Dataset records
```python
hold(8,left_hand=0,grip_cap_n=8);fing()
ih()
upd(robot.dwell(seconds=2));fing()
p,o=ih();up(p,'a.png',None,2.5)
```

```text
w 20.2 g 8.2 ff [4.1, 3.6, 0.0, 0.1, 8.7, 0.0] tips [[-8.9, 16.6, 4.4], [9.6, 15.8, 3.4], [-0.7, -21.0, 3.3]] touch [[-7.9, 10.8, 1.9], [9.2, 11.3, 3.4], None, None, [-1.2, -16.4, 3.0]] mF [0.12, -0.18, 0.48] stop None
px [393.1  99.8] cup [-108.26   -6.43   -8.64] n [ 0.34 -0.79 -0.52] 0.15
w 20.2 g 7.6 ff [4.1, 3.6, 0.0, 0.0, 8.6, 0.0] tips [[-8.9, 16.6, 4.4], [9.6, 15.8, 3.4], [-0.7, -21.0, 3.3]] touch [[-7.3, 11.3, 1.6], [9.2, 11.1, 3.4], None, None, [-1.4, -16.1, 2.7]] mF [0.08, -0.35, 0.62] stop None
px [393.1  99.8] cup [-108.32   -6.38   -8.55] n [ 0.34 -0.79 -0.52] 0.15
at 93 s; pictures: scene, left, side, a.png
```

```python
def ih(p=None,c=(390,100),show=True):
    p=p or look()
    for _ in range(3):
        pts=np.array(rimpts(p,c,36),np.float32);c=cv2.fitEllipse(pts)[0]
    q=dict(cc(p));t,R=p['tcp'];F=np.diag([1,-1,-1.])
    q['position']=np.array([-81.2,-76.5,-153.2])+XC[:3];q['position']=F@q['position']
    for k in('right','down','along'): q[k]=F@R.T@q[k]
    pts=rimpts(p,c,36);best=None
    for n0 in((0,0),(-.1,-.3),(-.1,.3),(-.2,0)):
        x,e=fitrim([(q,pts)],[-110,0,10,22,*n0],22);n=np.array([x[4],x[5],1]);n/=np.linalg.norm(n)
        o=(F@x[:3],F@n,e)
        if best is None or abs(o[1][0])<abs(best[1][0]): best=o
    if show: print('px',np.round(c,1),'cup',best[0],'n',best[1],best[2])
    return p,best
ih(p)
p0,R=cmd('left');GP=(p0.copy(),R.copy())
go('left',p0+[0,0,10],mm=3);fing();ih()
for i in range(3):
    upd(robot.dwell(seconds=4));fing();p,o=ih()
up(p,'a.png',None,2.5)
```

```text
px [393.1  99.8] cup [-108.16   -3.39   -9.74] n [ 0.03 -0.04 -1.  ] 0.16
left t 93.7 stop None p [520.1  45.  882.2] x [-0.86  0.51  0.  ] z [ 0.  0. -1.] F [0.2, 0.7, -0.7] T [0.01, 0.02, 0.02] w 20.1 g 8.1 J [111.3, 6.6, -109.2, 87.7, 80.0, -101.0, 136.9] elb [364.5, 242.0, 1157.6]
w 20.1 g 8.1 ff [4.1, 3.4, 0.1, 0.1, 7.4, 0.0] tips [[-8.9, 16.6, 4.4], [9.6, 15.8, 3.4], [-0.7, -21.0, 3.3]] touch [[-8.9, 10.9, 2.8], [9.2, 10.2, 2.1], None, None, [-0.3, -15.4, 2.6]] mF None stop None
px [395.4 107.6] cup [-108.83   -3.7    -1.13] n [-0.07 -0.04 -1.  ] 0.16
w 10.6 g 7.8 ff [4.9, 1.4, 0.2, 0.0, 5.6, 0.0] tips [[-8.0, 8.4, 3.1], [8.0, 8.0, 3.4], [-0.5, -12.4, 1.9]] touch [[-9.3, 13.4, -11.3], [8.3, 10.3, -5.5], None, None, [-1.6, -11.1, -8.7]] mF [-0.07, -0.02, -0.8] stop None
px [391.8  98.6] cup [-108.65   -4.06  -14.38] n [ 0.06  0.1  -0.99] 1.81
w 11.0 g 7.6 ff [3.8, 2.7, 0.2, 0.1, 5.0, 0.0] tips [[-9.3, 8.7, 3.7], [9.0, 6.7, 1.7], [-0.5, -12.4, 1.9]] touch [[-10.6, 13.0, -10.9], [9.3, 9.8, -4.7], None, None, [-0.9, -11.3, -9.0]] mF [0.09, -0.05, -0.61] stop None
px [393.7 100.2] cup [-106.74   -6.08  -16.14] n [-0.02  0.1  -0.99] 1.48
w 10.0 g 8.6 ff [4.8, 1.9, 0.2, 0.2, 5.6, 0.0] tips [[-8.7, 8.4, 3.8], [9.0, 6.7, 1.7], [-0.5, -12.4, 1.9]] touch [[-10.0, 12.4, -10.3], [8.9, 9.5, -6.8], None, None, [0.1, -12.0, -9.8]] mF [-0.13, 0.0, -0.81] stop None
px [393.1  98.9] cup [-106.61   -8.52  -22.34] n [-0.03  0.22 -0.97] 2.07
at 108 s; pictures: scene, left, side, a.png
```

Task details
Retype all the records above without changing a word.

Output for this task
```python
hold(8,left_hand=0,grip_cap_n=8);fing()
ih()
upd(robot.dwell(seconds=2));fing()
p,o=ih();up(p,'a.png',None,2.5)
```

```text
w 20.2 g 8.2 ff [4.1, 3.6, 0.0, 0.1, 8.7, 0.0] tips [[-8.9, 16.6, 4.4], [9.6, 15.8, 3.4], [-0.7, -21.0, 3.3]] touch [[-7.9, 10.8, 1.9], [9.2, 11.3, 3.4], None, None, [-1.2, -16.4, 3.0]] mF [0.12, -0.18, 0.48] stop None
px [393.1  99.8] cup [-108.26   -6.43   -8.64] n [ 0.34 -0.79 -0.52] 0.15
w 20.2 g 7.6 ff [4.1, 3.6, 0.0, 0.0, 8.6, 0.0] tips [[-8.9, 16.6, 4.4], [9.6, 15.8, 3.4], [-0.7, -21.0, 3.3]] touch [[-7.3, 11.3, 1.6], [9.2, 11.1, 3.4], None, None, [-1.4, -16.1, 2.7]] mF [0.08, -0.35, 0.62] stop None
px [393.1  99.8] cup [-108.32   -6.38   -8.55] n [ 0.34 -0.79 -0.52] 0.15
at 93 s; pictures: scene, left, side, a.png
```

```python
def ih(p=None,c=(390,100),show=True):
    p=p or look()
    for _ in range(3):
        pts=np.array(rimpts(p,c,36),np.float32);c=cv2.fitEllipse(pts)[0]
    q=dict(cc(p));t,R=p['tcp'];F=np.diag([1,-1,-1.])
    q['position']=np.array([-81.2,-76.5,-153.2])+XC[:3];q['position']=F@q['position']
    for k in('right','down','along'): q[k]=F@R.T@q[k]
    pts=rimpts(p,c,36);best=None
    for n0 in((0,0),(-.1,-.3),(-.1,.3),(-.2,0)):
        x,e=fitrim([(q,pts)],[-110,0,10,22,*n0],22);n=np.array([x[4],x[5],1]);n/=np.linalg.norm(n)
        o=(F@x[:3],F@n,e)
        if best is None or abs(o[1][0])<abs(best[1][0]): best=o
    if show: print('px',np.round(c,1),'cup',best[0],'n',best[1],best[2])
    return p,best
ih(p)
p0,R=cmd('left');GP=(p0.copy(),R.copy())
go('left',p0+[0,0,10],mm=3);fing();ih()
for i in range(3):
    upd(robot.dwell(seconds=4));fing();p,o=ih()
up(p,'a.png',None,2.5)
```

```text
px [393.1  99.8] cup [-108.16   -3.39   -9.74] n [ 0.03 -0.04 -1.  ] 0.16
left t 93.7 stop None p [520.1  45.  882.2] x [-0.86  0.51  0.  ] z [ 0.  0. -1.] F [0.2, 0.7, -0.7] T [0.01, 0.02, 0.02] w 20.1 g 8.1 J [111.3, 6.6, -109.2, 87.7, 80.0, -101.0, 136.9] elb [364.5, 242.0, 1157.6]
w 20.1 g 8.1 ff [4.1, 3.4, 0.1, 0.1, 7.4, 0.0] tips [[-8.9, 16.6, 4.4], [9.6, 15.8, 3.4], [-0.7, -21.0, 3.3]] touch [[-8.9, 10.9, 2.8], [9.2, 10.2, 2.1], None, None, [-0.3, -15.4, 2.6]] mF None stop None
px [395.4 107.6] cup [-108.83   -3.7    -1.13] n [-0.07 -0.04 -1.  ] 0.16
w 10.6 g 7.8 ff [4.9, 1.4, 0.2, 0.0, 5.6, 0.0] tips [[-8.0, 8.4, 3.1], [8.0, 8.0, 3.4], [-0.5, -12.4, 1.9]] touch [[-9.3, 13.4, -11.3], [8.3, 10.3, -5.5], None, None, [-1.6, -11.1, -8.7]] mF [-0.07, -0.02, -0.8] stop None
px [391.8  98.6] cup [-108.65   -4.06  -14.38] n [ 0.06  0.1  -0.99] 1.81
w 11.0 g 7.6 ff [3.8, 2.7, 0.2, 0.1, 5.0, 0.0] tips [[-9.3, 8.7, 3.7], [9.0, 6.7, 1.7], [-0.5, -12.4, 1.9]] touch [[-10.6, 13.0, -10.9], [9.3, 9.8, -4.7], None, None, [-0.9, -11.3, -9.0]] mF [0.09, -0.05, -0.61] stop None
px [393.7 100.2] cup [-106.74   -6.08  -16.14] n [-0.02  0.1  -0.99] 1.48
w 10.0 g 8.6 ff [4.8, 1.9, 0.2, 0.2, 5.6, 0.0] tips [[-8.7, 8.4, 3.8], [9.0, 6.7, 1.7], [-0.5, -12.4, 1.9]] touch [[-10.0, 12.4, -10.3], [8.9, 9.5, -6.8], None, None, [0.1, -12.0, -9.8]] mF [-0.13, 0.0, -0.81] stop None
px [393.1  98.9] cup [-106.61   -8.52  -22.34] n [-0.03  0.22 -0.97] 2.07
at 108 s; pictures: scene, left, side, a.png
```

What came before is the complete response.